Another point was to stay personable and breezy, close to natural spoken English. I’d edit a sentence like ‘It makes no difference whom you ask.’ to ‘Doesn’t matter who you ask.’ Or introductory clauses with commas, like ‘Consequently,…’ or ‘As a result,…’ get replaced by ‘And so…’. I found I could get rid of whole mouthfuls of clauses with that one: ‘The consequence of this inaction was that…’ becomes ‘And so…’. I also edited out more didactic phrases like ‘Let’s now imagine that…,’ replacing them with the friend-talking-to-friend version: ‘What if…’. These may seem like little tweaks, but the effect over 400 pages – if we got it right – is a text that sounds personal and draws you in close, like Rutger’s sharing a story with you, instead of aloof scene-setting and armchair observations.

For my fellow language nerds out there, here’s a couple more points from the guide:

Key: Avoid the subjunctive where possible. This book’s a grounded argument for what’s actually possible, not a string of lofty hypotheticals, e.g. ‘What if real democracy’s possible?’ not ‘What if democracy were truly possible?’ Rutger wants to take us beyond what we know and put us inside new, very real possibilities. That’s different from somehow transcending our current situation and gazing back down from a distance.

Key: Where possible, keep the personal perspective intact. Keep the people in the sentences, e.g. ‘Thanks to DNA testing, we now know…’ not ‘Recent DNA research has revealed…’. The edit sounds upbeat, accessible and includes the reader. We hear the person behind the writing. The old version sounds more distanced, stuffier, academic. (Nothing wrong with that, just not what we’re going for.) Writer and reader are absent.

Once everyone working on a manuscript is aware of that kind of thing, then odds are you won’t kill it. Take the subjunctive for instance, a deliberate choice on my part for Rutger. If you don’t make explicit your decision to avoid it, an earnest editor could correct out the author's style. Don’t get me wrong. That was not a problem here.
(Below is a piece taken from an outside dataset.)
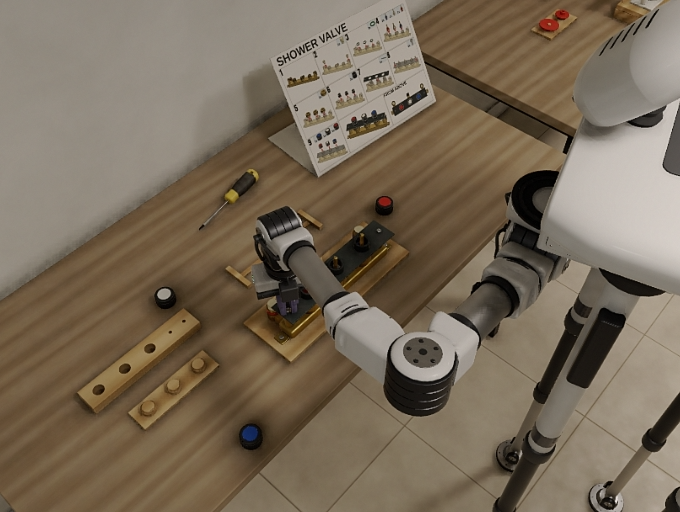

Lots of fantastic people behind this book!

Having worked with Elizabeth on three book-length projects, and several shorter ones, I know that I don’t have to check her in a traditional sense. If she’s put a quote in, I know that she’s checked and double-checked it, and if there’s an original English version, that’s what she’s used. Because Elizabeth has done the heavy lifting, I can then focus on style and storytelling and argument. It’s a dream job – especially working with a fantastic author and a fabulous translator.